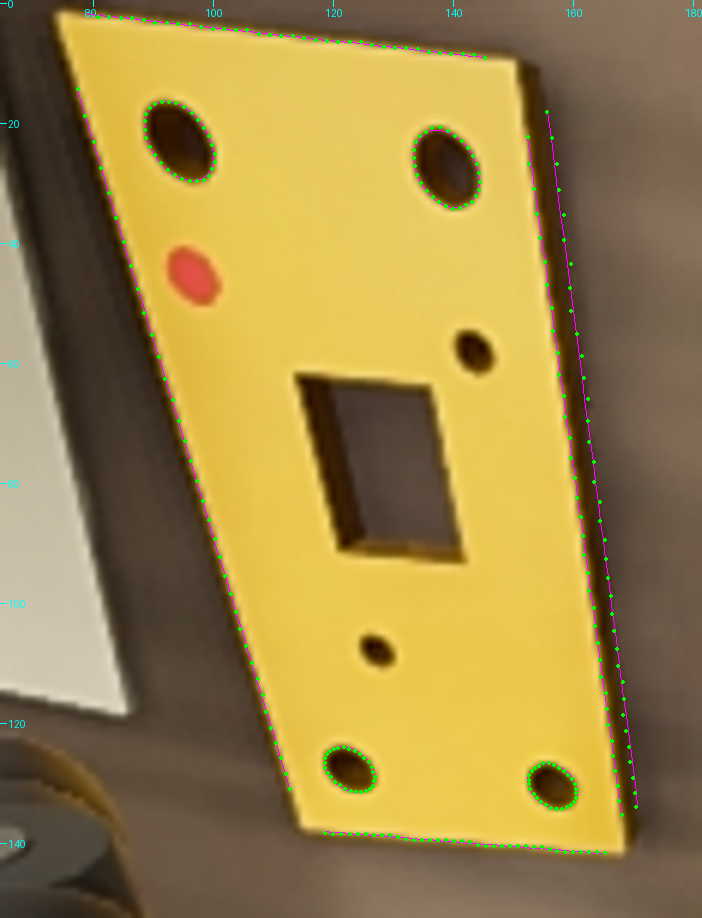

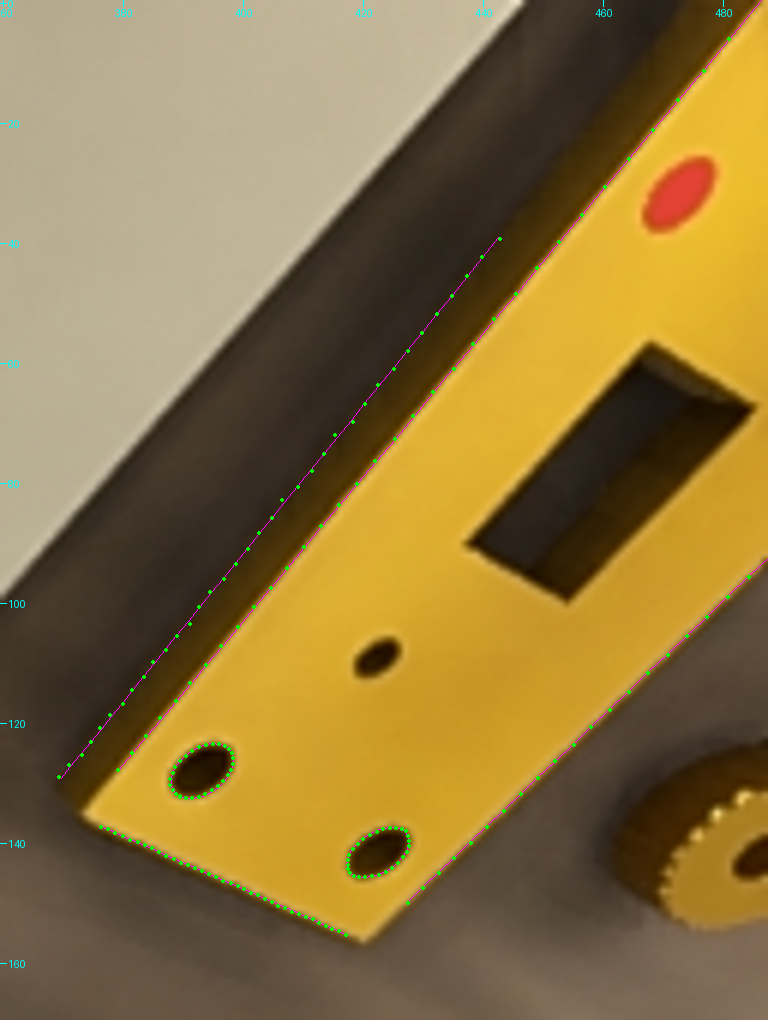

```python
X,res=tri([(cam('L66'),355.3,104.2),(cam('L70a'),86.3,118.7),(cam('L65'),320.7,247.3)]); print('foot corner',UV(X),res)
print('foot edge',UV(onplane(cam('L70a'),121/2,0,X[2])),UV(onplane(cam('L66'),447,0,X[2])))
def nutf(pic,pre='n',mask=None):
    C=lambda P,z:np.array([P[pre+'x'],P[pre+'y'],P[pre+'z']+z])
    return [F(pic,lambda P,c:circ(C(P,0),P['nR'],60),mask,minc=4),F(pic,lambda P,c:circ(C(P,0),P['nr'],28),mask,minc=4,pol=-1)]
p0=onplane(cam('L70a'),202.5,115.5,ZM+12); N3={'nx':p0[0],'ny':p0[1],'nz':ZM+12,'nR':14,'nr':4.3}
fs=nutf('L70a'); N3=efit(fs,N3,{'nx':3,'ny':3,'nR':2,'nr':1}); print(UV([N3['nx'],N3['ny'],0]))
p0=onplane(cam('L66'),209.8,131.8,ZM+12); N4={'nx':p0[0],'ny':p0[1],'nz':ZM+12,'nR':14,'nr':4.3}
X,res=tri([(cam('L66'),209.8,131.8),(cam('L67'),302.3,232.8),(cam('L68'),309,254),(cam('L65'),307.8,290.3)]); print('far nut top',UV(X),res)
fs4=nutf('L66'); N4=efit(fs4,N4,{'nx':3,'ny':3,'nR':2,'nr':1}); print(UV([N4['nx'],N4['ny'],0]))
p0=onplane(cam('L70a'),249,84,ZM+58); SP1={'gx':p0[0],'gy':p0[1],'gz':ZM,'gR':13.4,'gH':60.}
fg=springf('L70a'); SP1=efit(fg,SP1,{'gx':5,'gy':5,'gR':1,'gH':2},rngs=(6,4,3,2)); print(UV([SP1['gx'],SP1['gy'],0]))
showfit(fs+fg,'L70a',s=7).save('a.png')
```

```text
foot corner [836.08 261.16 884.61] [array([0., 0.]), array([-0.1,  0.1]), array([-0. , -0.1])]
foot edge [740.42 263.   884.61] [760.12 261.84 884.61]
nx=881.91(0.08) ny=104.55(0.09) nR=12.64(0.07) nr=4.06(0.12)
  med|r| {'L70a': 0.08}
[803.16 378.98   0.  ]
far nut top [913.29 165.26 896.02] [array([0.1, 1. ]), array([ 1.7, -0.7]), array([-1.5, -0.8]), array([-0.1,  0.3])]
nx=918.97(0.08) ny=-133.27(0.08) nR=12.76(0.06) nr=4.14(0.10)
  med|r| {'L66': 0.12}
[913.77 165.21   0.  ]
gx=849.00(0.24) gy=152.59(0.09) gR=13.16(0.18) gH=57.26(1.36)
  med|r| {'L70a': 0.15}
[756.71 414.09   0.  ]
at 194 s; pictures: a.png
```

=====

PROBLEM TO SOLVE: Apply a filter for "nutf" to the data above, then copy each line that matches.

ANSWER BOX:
def nutf(pic,pre='n',mask=None):
fs=nutf('L70a'); N3=efit(fs,N3,{'nx':3,'ny':3,'nR':2,'nr':1}); print(UV([N3['nx'],N3['ny'],0]))
fs4=nutf('L66'); N4=efit(fs4,N4,{'nx':3,'ny':3,'nR':2,'nr':1}); print(UV([N4['nx'],N4['ny'],0]))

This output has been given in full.